In some aspects, the techniques described herein relate to a method, wherein building the execution plan includes: building a plurality of execution plans; testing each execution plan in the plurality of execution plans; and selecting a highest-performing execution plan as the execution plan.
In some aspects, the techniques described herein relate to a method, further including storing the highest-performing execution plan.
In some aspects, the techniques described herein relate to a method, wherein: building the execution plan includes generating computing code; retrieving the data from one or more data sources includes executing a portion of the computing code; and processing the data via one or more transforms includes executing an additional portion of the computing code.
In some aspects, the techniques described herein relate to a system including: at least one physical processor; physical memory including computer-executable instructions that, when executed by the physical processor, cause the physical processor to: receive, by an AI agent, a query from a user; process, by the AI agent, the query to derive an intent; build, by the AI agent, an execution plan based on the intent; retrieve, by the AI agent, in accordance with the execution plan, data from one or more data sources; process, by the AI agent, the data via one or more transforms in accordance with the execution plan; and return, by the AI agent, a result based on output produced by the one or more transforms.
In some aspects, the techniques described herein relate to a system, wherein returning the result includes presenting the processed data to the user.
In some aspects, the techniques described herein relate to a system, wherein returning the result includes dynamically building, by the AI agent, a graphical user interface to be displayed to the user.
In some aspects, the techniques described herein relate to a system, wherein returning the result includes dynamically generating, by the AI agent, at least one image to present to the user.
In some aspects, the techniques described herein relate to a system wherein returning the result includes performing a computing action.

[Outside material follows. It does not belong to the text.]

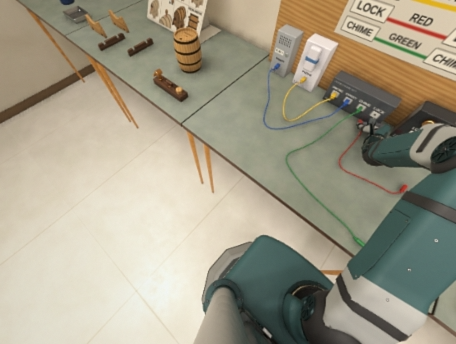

In some aspects, the techniques described herein relate to a non-transitory computer-readable medium including one or more computer-readable instructions that, when executed by at least one processor of a computing device, cause the computing device to: receive, by an AI agent, a query from a user; process, by the AI agent, the query to derive an intent; build, by the AI agent, an execution plan based on the intent; retrieve, by the AI agent, in accordance with the execution plan, data from one or more data sources; process, by the AI agent, the data via one or more transforms in accordance with the execution plan; and return, by the AI agent, a result based on output produced by the one or more transforms.
The preceding description has been provided to enable others skilled in the art to best utilize various aspects of the exemplary embodiments disclosed herein. This exemplary description is not intended to be exhaustive or to be limited to any precise form disclosed. Many modifications and variations are possible without departing from the spirit and scope of the present disclosure. The embodiments disclosed herein should be considered in all respects illustrative and not restrictive. Reference should be made to the appended claims and their equivalents in determining the scope of the present disclosure. Logistics and receiving personnel can later view these logs to verify that the cap lock system is being used correctly.
Unless otherwise noted, the terms “connected to” and “coupled to” (and their derivatives), as used in the specification and claims, are to be construed as permitting both direct and indirect (i.e., via other elements or components) connection. In addition, the terms “a” or “an,” as used in the specification and claims, are to be construed as meaning “at least one of.” Finally, for ease of use, the terms “including” and “having” (and their derivatives), as used in the specification and claims, are interchangeable with and have the same meaning as the word “comprising.”